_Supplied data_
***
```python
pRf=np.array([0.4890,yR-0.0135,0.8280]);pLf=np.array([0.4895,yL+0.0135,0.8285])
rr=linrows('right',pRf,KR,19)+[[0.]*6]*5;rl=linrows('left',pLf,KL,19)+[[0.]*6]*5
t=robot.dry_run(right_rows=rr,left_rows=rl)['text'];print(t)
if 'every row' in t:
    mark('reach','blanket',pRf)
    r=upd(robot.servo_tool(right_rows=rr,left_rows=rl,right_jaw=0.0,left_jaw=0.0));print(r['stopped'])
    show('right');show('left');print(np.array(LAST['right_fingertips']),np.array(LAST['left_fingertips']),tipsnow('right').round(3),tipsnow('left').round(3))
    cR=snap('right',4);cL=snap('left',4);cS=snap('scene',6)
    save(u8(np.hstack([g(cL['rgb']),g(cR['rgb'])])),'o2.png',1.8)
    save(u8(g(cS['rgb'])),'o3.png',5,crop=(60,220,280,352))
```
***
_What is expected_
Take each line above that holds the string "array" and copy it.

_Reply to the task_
pRf=np.array([0.4890,yR-0.0135,0.8280]);pLf=np.array([0.4895,yL+0.0135,0.8285])
    show('right');show('left');print(np.array(LAST['right_fingertips']),np.array(LAST['left_fingertips']),tipsnow('right').round(3),tipsnow('left').round(3))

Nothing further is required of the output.